Combining historical temperature data and state-of-the-art climate model simulations, the new study finds the likelihood of experiencing consecutive record-breaking global temperatures from 2014 to 2016 without the effects of human-caused climate change is no greater than 0.03 percent and the likelihood of three consecutive record-breaking years happening any time since 2000 is no more than 0.7 percent. When anthropogenic warming is considered, the likelihood of three consecutive record-breaking years happening any time since 2000 rises to as high as 50 percent, according to the new study.
That means human-caused climate change is very likely to blame for the three consecutive record-hot years, according to the new study accepted for publication in Geophysical Research Letters, a journal of the American Geophysical Union.

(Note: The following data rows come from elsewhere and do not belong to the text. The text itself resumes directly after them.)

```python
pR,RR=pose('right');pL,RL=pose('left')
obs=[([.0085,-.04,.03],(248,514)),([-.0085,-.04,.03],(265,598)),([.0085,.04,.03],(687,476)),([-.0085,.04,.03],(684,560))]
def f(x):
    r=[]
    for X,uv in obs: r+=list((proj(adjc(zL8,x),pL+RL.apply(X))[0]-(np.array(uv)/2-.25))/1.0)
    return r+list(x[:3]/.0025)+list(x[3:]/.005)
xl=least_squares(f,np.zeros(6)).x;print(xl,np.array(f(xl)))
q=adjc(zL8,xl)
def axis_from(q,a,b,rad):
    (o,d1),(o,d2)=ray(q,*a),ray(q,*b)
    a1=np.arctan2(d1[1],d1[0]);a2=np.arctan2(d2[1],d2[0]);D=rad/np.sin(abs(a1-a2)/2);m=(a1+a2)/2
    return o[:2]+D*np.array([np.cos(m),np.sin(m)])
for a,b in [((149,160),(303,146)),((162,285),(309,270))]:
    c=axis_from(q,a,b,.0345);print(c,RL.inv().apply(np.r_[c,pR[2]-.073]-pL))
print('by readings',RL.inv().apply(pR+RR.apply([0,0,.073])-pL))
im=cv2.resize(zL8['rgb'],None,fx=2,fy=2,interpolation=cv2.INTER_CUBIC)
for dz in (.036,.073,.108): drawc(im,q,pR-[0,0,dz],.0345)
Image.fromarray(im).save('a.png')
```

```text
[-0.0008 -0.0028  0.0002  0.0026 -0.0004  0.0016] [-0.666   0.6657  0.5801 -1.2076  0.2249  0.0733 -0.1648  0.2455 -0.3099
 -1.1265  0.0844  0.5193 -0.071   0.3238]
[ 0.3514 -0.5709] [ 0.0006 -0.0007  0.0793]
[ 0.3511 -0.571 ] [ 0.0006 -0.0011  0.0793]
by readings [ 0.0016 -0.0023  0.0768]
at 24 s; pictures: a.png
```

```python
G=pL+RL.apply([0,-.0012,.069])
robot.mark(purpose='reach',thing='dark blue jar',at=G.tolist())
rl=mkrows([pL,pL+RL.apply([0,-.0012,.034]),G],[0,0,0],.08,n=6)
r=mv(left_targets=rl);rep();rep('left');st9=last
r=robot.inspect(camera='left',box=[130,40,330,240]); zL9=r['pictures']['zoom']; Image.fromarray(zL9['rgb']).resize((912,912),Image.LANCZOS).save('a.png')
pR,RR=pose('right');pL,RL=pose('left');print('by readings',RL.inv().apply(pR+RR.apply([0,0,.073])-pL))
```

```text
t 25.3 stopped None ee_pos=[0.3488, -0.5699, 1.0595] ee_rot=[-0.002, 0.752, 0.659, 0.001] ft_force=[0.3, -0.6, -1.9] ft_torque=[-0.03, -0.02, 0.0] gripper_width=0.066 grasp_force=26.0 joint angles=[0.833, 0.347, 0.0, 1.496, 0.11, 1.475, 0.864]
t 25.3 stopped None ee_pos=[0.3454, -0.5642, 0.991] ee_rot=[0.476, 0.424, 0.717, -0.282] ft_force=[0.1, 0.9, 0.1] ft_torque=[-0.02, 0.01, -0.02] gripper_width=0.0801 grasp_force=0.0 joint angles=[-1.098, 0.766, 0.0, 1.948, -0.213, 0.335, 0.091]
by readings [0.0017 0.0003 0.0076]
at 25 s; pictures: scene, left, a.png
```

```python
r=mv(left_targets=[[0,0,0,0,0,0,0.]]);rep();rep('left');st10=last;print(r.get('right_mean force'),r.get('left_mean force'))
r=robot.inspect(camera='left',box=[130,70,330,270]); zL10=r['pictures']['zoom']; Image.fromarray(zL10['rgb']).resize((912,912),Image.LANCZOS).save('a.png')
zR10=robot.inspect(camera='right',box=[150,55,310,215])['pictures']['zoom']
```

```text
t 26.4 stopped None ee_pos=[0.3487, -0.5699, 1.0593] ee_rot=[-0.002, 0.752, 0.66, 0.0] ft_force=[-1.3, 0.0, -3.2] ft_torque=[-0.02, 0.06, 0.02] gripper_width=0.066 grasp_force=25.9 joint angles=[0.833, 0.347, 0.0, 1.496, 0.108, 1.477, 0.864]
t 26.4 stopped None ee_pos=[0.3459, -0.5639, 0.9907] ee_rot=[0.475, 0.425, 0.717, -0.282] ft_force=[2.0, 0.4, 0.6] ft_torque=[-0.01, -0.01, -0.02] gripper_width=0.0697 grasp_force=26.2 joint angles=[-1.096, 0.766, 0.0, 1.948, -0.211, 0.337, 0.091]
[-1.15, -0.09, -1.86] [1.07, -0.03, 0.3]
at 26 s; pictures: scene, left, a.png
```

“With climate change, this is the kind of thing we would expect to see. And without climate change, we really would not expect to see it,” said Michael Mann, a climate scientist at Pennsylvania State University in State College, Pennsylvania, and lead author of the new study.
A warming planet
Greenhouse gases, like carbon dioxide and methane, accumulate in the atmosphere and trap heat that would otherwise escape into space. Excess greenhouse gases from industrial activities, like burning fossil fuels, are trapping additional heat in the atmosphere, causing the earth’s temperatures to rise. The average surface temperature of the planet has risen about 1.1 degrees Celsius (2.0 degrees Fahrenheit) since the late 19th century, and the past 35 years have seen a majority of the warming, with 16 of the 17 warmest years on record occurring since 2001, according to NASA.
Scientists are now trying to characterize the relationship between yearly record high temperatures and human-caused global warming.
In response to the past three years’ record-breaking temperatures, authors of the new study calculated the likelihood of observing a three-year streak of record high temperatures since yearly global temperature records began in the late 19th century and the likelihood of seeing such a streak since 2000, when much of the warming has been observed. The study’s authors determined how likely this kind of event was to happen both with and without the influence of human-caused warming.
The new study considers that each year is not independent of the ones coming before and after it, in contrast to previous estimates that assumed individual years are statistically independent from each other. There are both natural and human events that make temperature changes cluster together, such as climate patterns like El Niño, the solar cycle and volcanic eruptions, according to Mann.
When this dependency is taken into account, the likelihood of these three consecutive record-breaking years occurring since 1880 is about 0.03 percent in the absence of human-caused climate change. When the long-term warming trend from human-caused climate change is considered, the likelihood of 2014-2016 being the hottest consecutive years on record since 1880 rises to between 1 and 3 percent, according to the new study.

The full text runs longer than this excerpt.